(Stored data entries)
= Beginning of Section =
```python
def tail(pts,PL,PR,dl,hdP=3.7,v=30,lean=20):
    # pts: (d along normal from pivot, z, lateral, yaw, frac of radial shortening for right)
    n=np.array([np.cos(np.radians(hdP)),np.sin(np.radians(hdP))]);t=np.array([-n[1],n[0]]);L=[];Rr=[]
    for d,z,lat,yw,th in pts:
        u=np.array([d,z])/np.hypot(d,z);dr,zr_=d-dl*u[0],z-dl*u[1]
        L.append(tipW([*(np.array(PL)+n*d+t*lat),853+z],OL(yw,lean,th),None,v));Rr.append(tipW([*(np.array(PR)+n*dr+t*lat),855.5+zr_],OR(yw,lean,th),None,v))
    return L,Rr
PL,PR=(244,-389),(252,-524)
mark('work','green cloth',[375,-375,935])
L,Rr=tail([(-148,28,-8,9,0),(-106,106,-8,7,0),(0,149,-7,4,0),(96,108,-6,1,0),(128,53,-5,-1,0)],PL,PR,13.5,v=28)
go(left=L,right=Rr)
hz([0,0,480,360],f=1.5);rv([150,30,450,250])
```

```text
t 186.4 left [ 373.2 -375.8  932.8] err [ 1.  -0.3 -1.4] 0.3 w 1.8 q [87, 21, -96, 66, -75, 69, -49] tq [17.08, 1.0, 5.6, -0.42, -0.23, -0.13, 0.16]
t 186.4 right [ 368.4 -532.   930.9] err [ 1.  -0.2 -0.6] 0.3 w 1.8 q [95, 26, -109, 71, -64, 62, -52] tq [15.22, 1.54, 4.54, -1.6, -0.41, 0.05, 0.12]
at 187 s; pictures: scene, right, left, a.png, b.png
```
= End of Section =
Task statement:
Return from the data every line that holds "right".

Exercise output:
    # pts: (d along normal from pivot, z, lateral, yaw, frac of radial shortening for right)
go(left=L,right=Rr)
t 186.4 right [ 368.4 -532.   930.9] err [ 1.  -0.2 -0.6] 0.3 w 1.8 q [95, 26, -109, 71, -64, 62, -52] tq [15.22, 1.54, 4.54, -1.6, -0.41, 0.05, 0.12]
at 187 s; pictures: scene, right, left, a.png, b.png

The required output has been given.